Defiance in her eyes. For the briefest of moments, I wasn’t sure what she would say. ‘Thank you, Zoë,’ she said, glancing across at her. ‘You really shouldn’t have gone to the trouble.’
‘No trouble.’ Zoë’s voice had become small. After a moment, she drained her glass and sat back, casting her gaze around the restaurant. One of the guys at the next table – the same guy as before – looked over. The incident with the bracelet had disappointed her, I could see. The little box sat forlornly on its side, forgotten beneath the bread basket.
Our food arrived, and we began to eat, our conversation naturally turning to the events of the day Holly was born, reliving the details – reinforcing family mythology, I suppose. Chris, unaware of his fiancée’s growing sullenness, her attention drifting to the next table, was an eager listener.
‘So tell me, Caroline,’ he said, ‘this time twelve years ago, were you screaming your head off in the delivery ward?’
‘Not a bit,’ she answered, shooting Holly a smile. ‘Easiest birth ever.’
‘Bollox.’
‘I’m telling you, it’s true. Robbie, on the other hand, was a complete nightmare.’
I kicked him playfully under the table. ‘Difficult from the start, weren’t you, son?’
‘Ha-ha,’ he replied. Perhaps it was the champagne, but he seemed to have perked up a little, leaning into the table to be part of the conversation.
‘Holly came so quickly,’ Caroline went on, ‘I barely made it up on to the bed. I just breathed her out.’
Holly stirred with pleasure – she loved this story.
‘Tell them about the caul,’ I said.
‘Holly was born with the caul unbroken.’
‘What’s that?’ Chris asked.
‘It’s a membrane that covers the baby’s face and head in the womb. It tears during childbirth, except in rare instances, and in Holly’s case it was unbroken.’
‘They say it brings luck to the child,’ I said, putting my arm around Holly’s shoulders. ‘Isn’t that right, sweetheart? Or in some countries they believe the child has second sight.’
‘Do you, Holly?’ Chris screwed up his eyes and peered closely at her.

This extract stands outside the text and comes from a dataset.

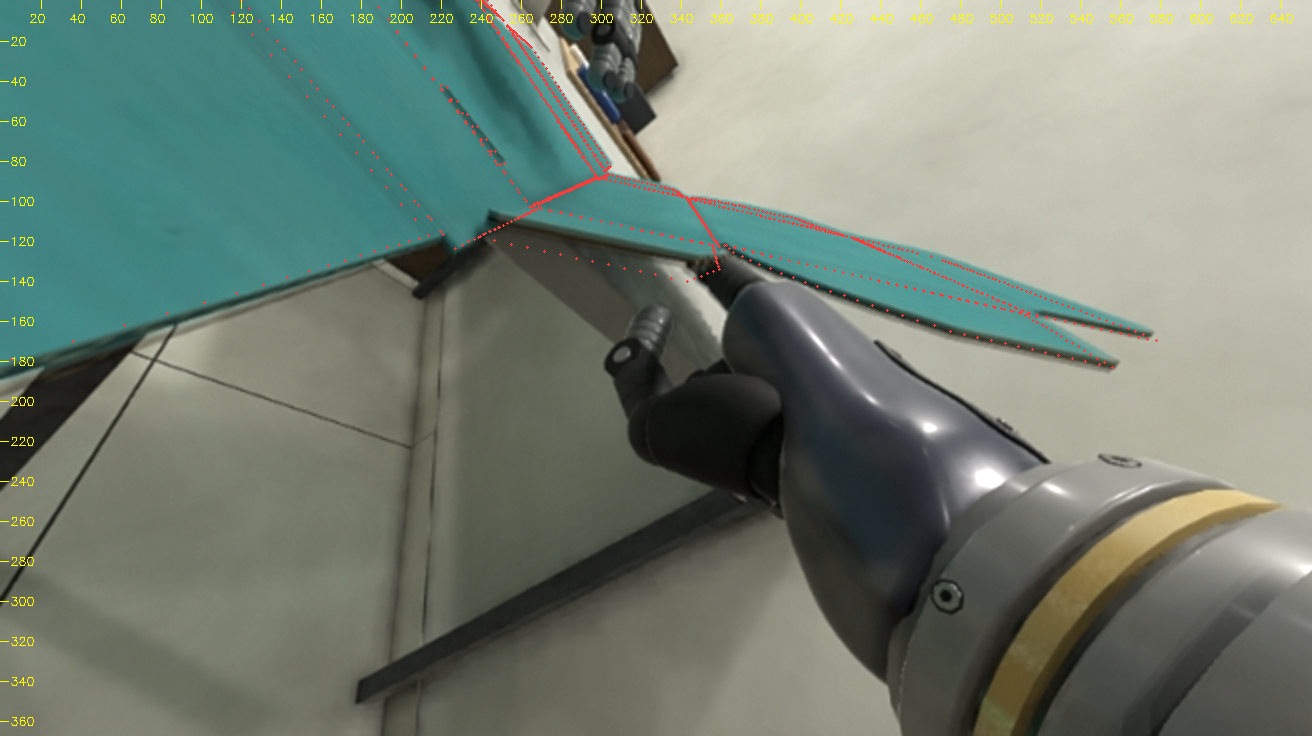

She blushed beneath his scrutiny, and shook her head.
‘One of the midwives told us that sailors often use a caul as a talisman against drowning,’ Caroline continued. ‘She asked us if we wanted to keep it or even sell it.’
‘Gross!’ Robbie cried.
‘It was David’s birthday and I’d left his present at home, so I turned to him and said, “There you go, love. That’s your present.” ’

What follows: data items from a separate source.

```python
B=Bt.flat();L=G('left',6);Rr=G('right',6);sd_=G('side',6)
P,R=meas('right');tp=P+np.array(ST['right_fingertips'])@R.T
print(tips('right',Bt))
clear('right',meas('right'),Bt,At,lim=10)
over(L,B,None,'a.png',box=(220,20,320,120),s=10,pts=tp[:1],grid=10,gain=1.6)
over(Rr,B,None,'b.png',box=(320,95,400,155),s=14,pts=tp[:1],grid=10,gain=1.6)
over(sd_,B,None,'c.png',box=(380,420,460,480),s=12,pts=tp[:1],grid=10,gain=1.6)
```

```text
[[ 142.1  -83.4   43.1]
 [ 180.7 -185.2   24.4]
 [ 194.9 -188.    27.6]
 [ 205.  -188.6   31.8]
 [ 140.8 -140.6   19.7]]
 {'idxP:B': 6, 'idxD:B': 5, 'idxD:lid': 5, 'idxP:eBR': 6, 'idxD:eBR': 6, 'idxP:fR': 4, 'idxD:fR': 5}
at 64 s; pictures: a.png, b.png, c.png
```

‘Please, Mum. TMI,’ Robbie said.
‘My mother kept my umbilical cord,’ Chris volunteered, sending Robbie into fresh groans of revulsion. ‘I found it after she died, this dry, shrivelled thing in a box. It looked a bit like tripe.’
I placed my knife and fork on the empty plate and laughed. ‘Now that is gross,’ I said. My headache had lifted – the champagne, the wine that had followed, the food, they had all gone some way to relieving the pressure.
‘We kept the hospital bracelets the children wore, didn’t we, Caroline?’ I said. ‘Tiny little things – they barely fit around my finger. To think that they were once around your wrist, Robbie, and your ankle, Hols.’